Rescue workers respond to false request for emergency assistanceJul 26, 2013 By Katie Roenigk, Staff Writer
Search and rescue volunteers "weren't all that impressed" with a man who reportedly made a false request for emergency help Tuesday evening.
The Fremont County Sheriff's Office received a call at about 7:30 p.m. Tuesday from a Colorado woman asking for help with her 39-year-old husband who was backpacking and fly fishing in the Wind River Mountains. According to reports, she has received a satellite text message from the man stating, "Help!!! I am alive something is terribly wrong send help immediately."
The message included the man's location, indicating that he was in Silas Canyon near Island Lake.
Two search and rescue volunteers and one paramedic were dispatched to the area via helicopter at about 10 p.m., Undersheriff Ryan Lee said Wednesday. But when they found the subject, identified as Josh Arnold, they said he was not in distress.

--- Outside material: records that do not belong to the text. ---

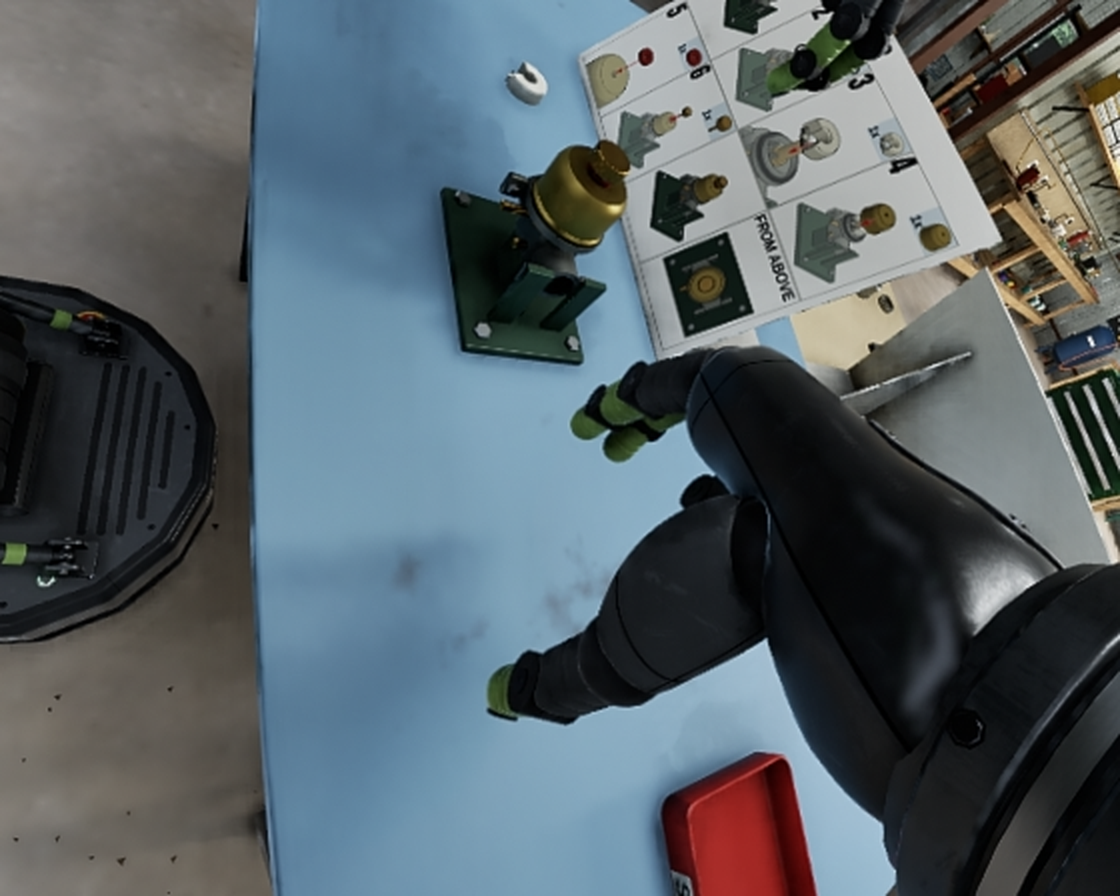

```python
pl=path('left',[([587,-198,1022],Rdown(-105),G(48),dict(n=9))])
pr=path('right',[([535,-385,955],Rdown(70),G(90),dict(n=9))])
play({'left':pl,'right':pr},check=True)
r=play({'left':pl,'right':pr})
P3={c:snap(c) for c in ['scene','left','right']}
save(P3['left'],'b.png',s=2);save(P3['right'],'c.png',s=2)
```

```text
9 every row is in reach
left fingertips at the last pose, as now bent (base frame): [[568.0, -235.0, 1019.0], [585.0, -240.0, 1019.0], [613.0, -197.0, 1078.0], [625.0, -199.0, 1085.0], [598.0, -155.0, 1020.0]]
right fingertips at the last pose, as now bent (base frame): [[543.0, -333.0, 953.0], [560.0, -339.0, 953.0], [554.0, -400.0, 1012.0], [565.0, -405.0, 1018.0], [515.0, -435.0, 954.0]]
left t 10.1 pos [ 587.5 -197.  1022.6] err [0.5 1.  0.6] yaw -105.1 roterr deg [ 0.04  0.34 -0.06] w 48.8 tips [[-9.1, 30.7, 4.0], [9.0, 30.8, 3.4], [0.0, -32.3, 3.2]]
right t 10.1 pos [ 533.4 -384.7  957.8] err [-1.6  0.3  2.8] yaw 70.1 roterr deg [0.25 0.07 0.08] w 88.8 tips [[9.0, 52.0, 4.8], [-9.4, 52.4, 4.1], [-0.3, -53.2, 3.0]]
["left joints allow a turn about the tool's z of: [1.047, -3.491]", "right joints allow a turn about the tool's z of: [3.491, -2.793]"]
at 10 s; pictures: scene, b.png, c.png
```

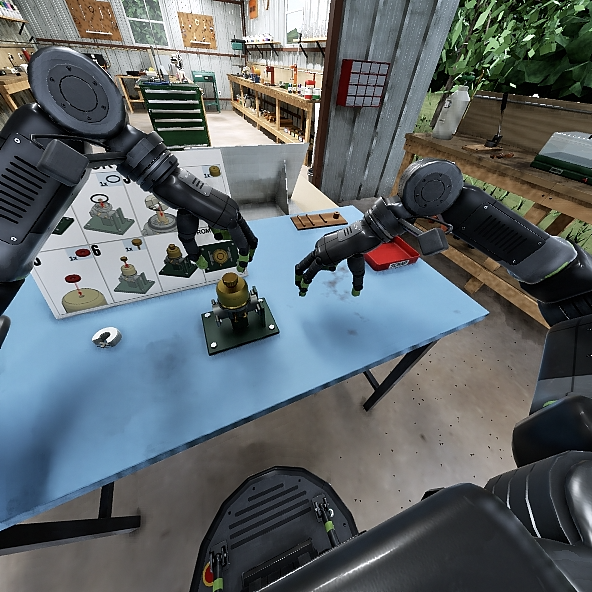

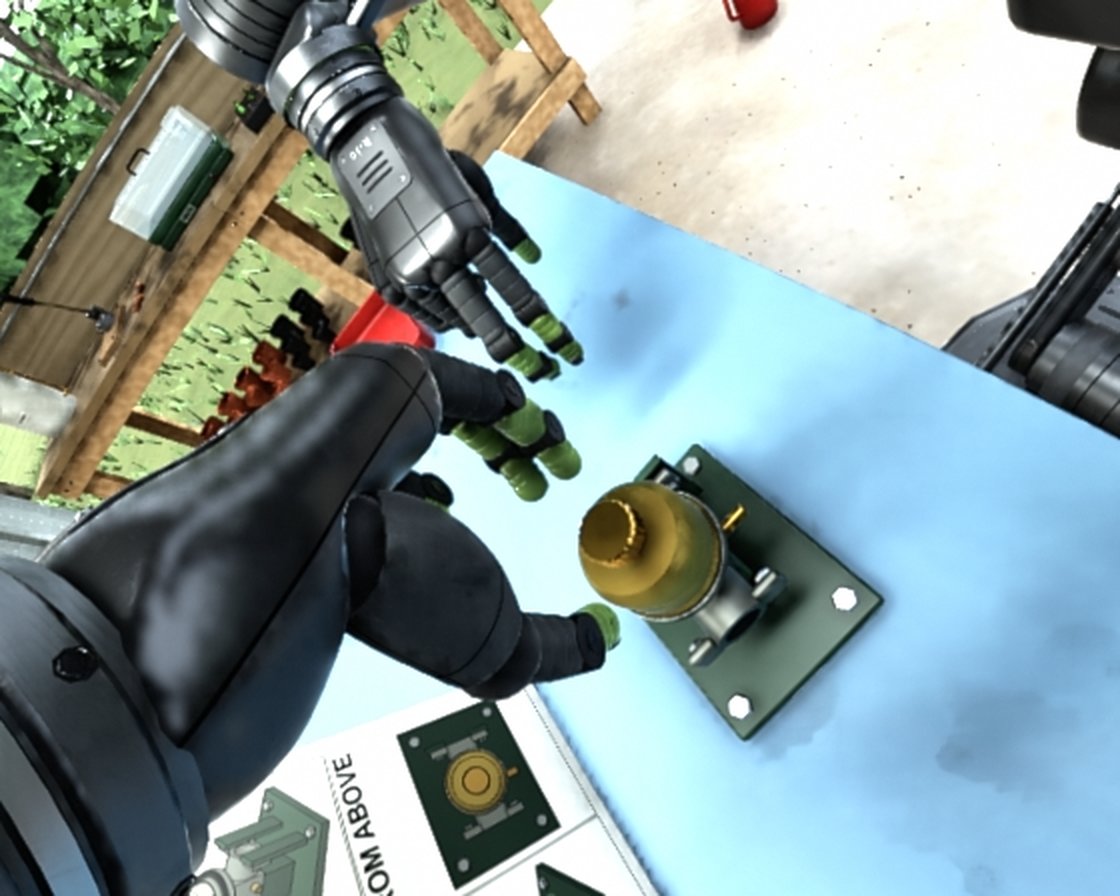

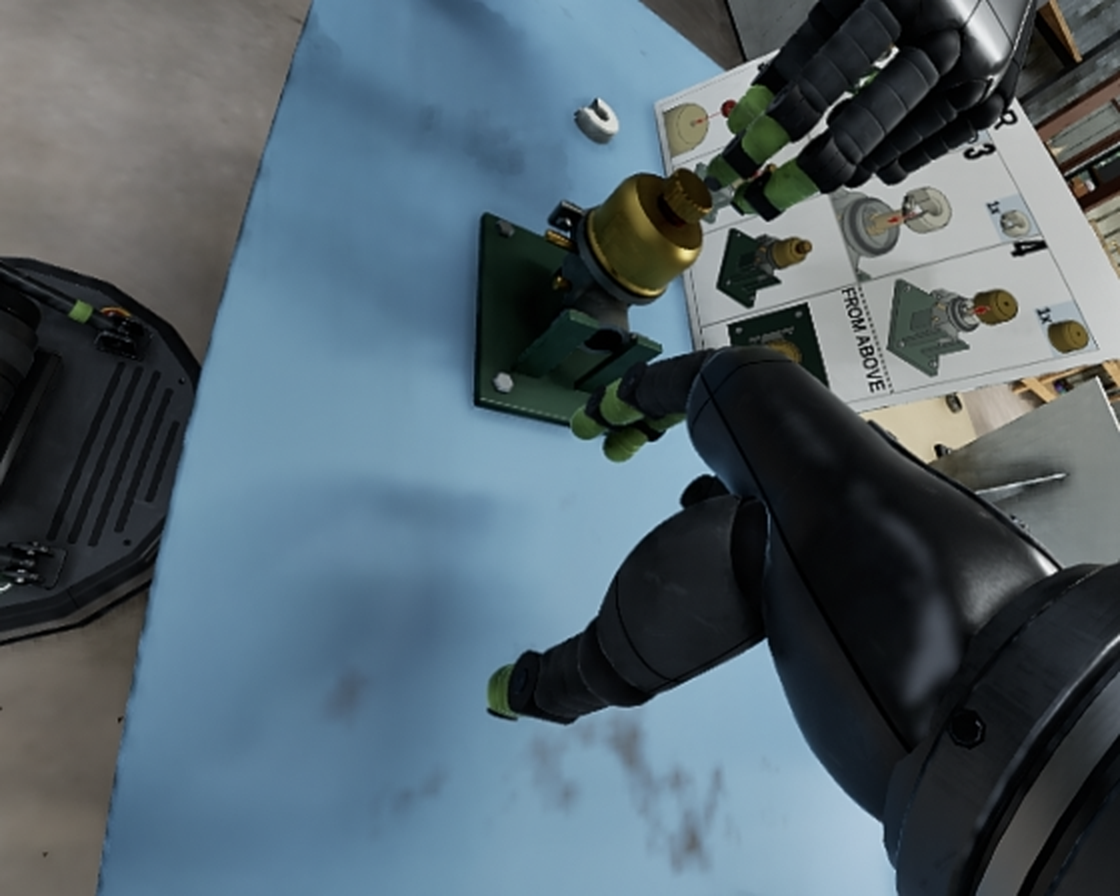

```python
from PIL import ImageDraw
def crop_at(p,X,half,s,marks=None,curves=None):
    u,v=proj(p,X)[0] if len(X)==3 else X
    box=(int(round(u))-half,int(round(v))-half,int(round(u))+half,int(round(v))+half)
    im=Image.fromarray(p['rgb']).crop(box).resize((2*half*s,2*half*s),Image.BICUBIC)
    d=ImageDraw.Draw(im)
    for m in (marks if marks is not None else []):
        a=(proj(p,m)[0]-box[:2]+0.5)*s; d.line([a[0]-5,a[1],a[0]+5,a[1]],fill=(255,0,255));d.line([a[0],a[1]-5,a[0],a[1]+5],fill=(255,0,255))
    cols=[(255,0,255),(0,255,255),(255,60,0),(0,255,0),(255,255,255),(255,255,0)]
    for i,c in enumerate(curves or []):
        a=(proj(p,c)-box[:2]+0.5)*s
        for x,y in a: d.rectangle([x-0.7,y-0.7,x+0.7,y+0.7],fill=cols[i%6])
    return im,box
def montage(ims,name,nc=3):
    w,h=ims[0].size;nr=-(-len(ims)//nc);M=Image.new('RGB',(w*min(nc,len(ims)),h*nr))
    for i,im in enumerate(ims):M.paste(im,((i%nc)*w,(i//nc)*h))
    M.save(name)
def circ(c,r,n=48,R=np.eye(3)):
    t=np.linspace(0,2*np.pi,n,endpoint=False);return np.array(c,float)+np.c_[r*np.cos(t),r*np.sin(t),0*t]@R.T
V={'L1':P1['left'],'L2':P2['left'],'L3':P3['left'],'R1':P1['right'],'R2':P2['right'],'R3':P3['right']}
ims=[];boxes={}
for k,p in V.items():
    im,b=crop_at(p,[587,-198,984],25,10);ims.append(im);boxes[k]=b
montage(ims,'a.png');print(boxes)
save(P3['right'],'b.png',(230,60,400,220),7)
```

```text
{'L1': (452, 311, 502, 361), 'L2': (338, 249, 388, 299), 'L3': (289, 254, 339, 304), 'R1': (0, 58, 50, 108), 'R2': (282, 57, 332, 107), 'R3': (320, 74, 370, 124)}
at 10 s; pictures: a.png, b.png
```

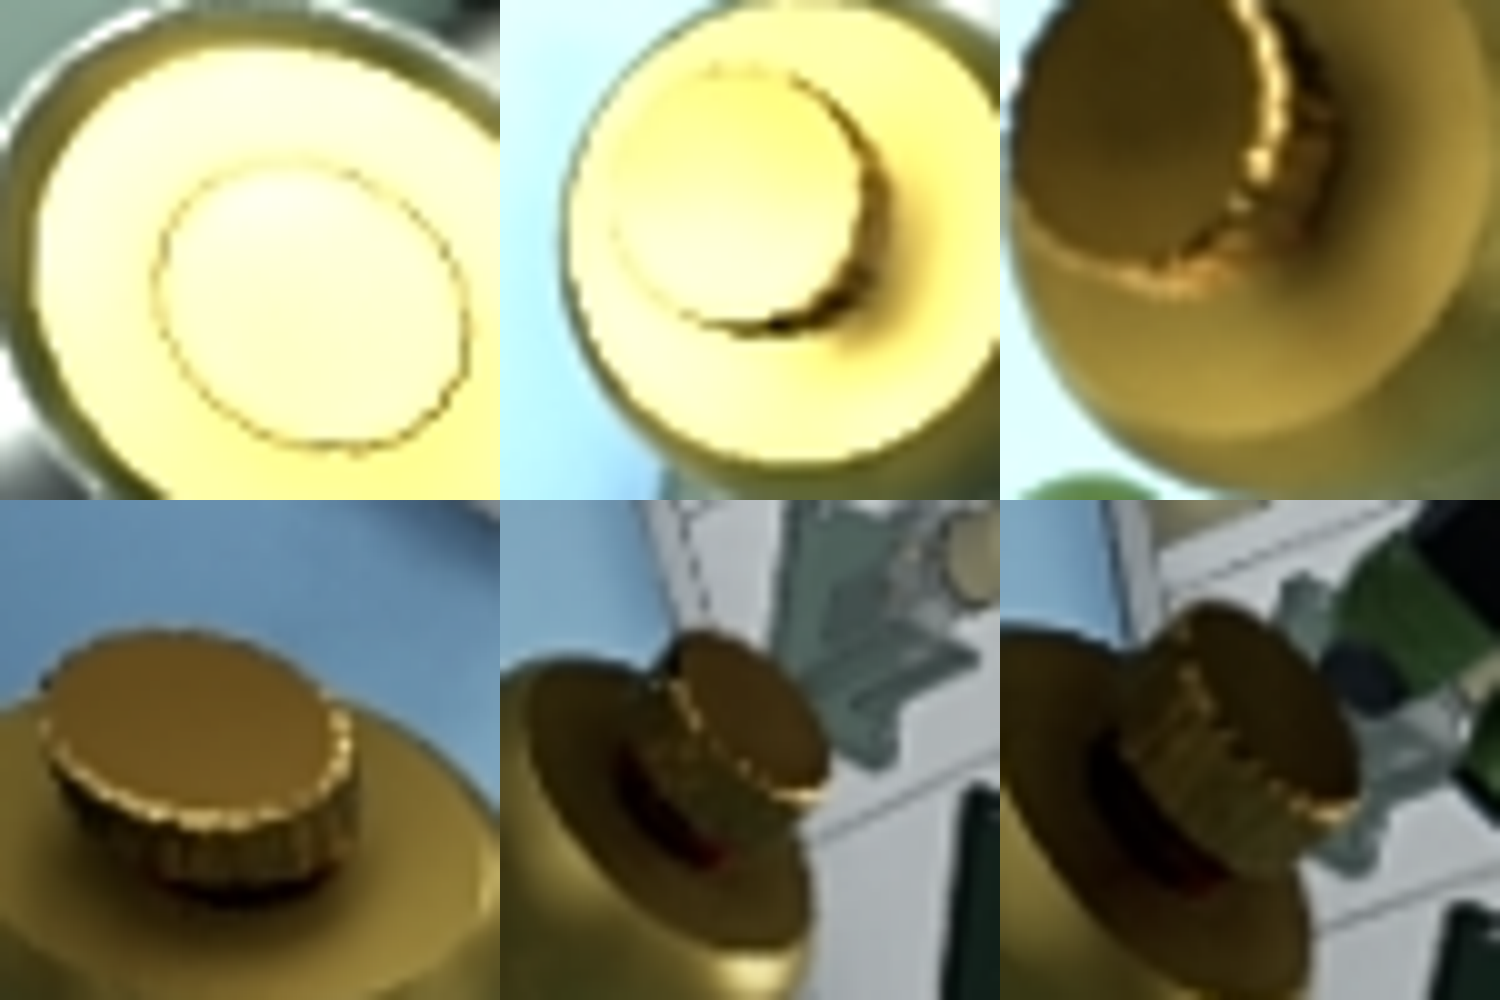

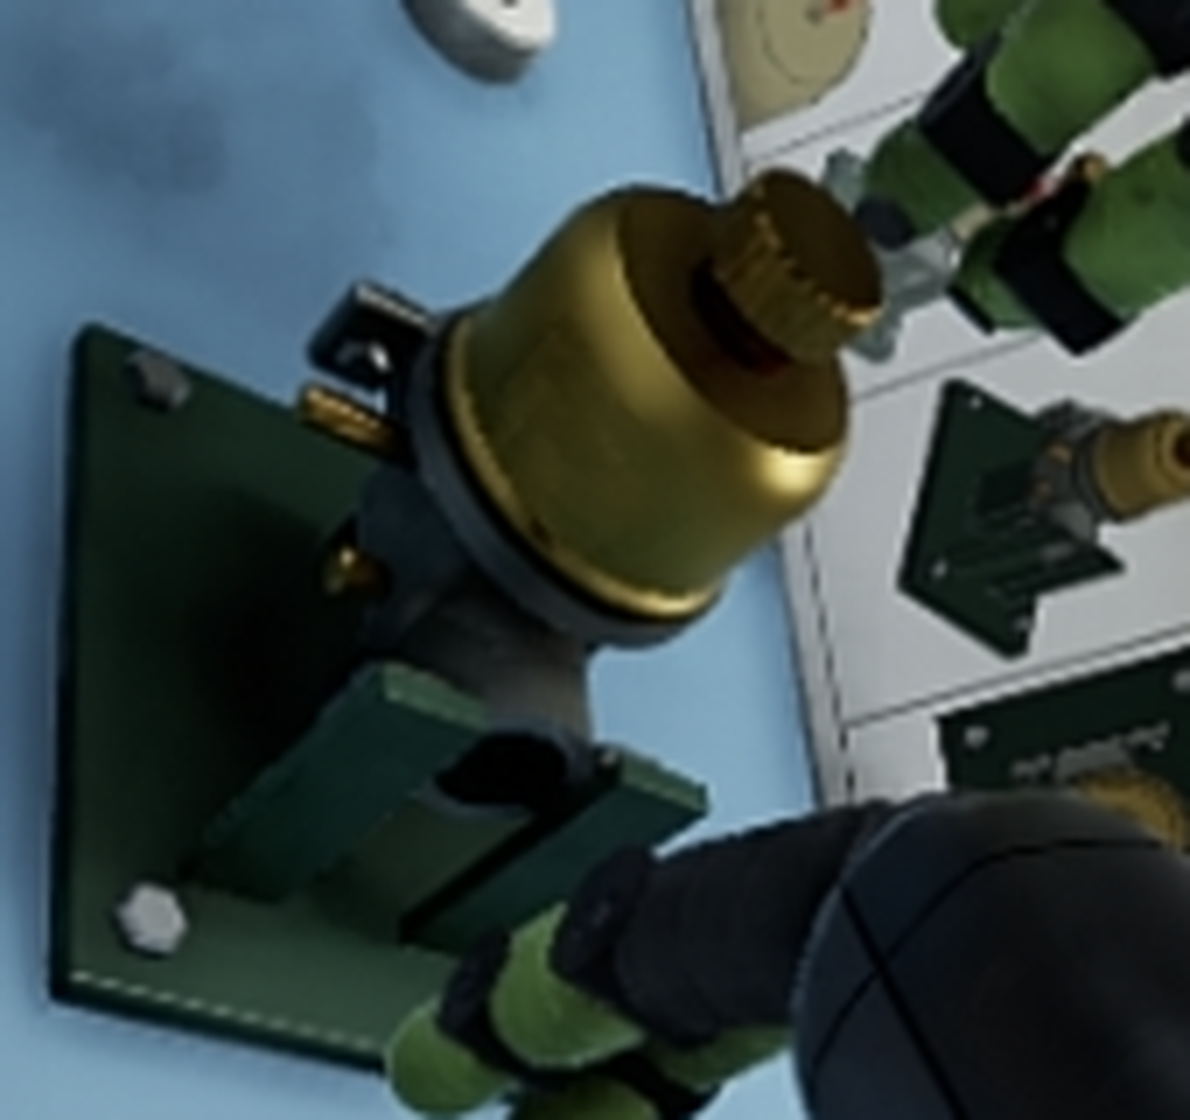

"He told his rescuers that he did not need help," Lee said in a press release. "(He) acknowledged sending random messages, and it was determined that he misused the emergency device for an unknown reason."
He said the rescue crew didn't "stick around" to ask the man about his motives.
"They got out of there and went home to their families," Lee said.
Lee noted that the Tuesday incident put flight crews and volunteers in "a dangerous situation."
"(They were) flying in mountainous terrain in complete darkness with the aid of night vision," Lee said in a press release. "We are lucky to have such dedicated personnel in Fremont County willing to take these risks in an effort to help others."
He said the employees and volunteers take their jobs seriously and will continue to err on the side of caution when they hear reports like the one Tuesday.
"There is no way to call these people back or send messages asking further questions," Lee said. "We have to take what we are told at face value and make the decision to help or stand down."
He added that the man's wife made the report to law enforcement "in good faith something was wrong."
"The message given was rather explicit, (so) we took it as a very serious deal," he said.
The county gets reimbursed by the state for search and rescue operations, and Lee doubted that Arnold would be billed for the expenses incurred Tuesday evening.
"To my knowledge we've never successfully done that," Lee said.
The sheriff's office organizes multiple search and rescue operations every year, covering more than 9,000 square miles of land annually with three volunteer groups stationed in Lander, Dubois and Riverton, according to a press release.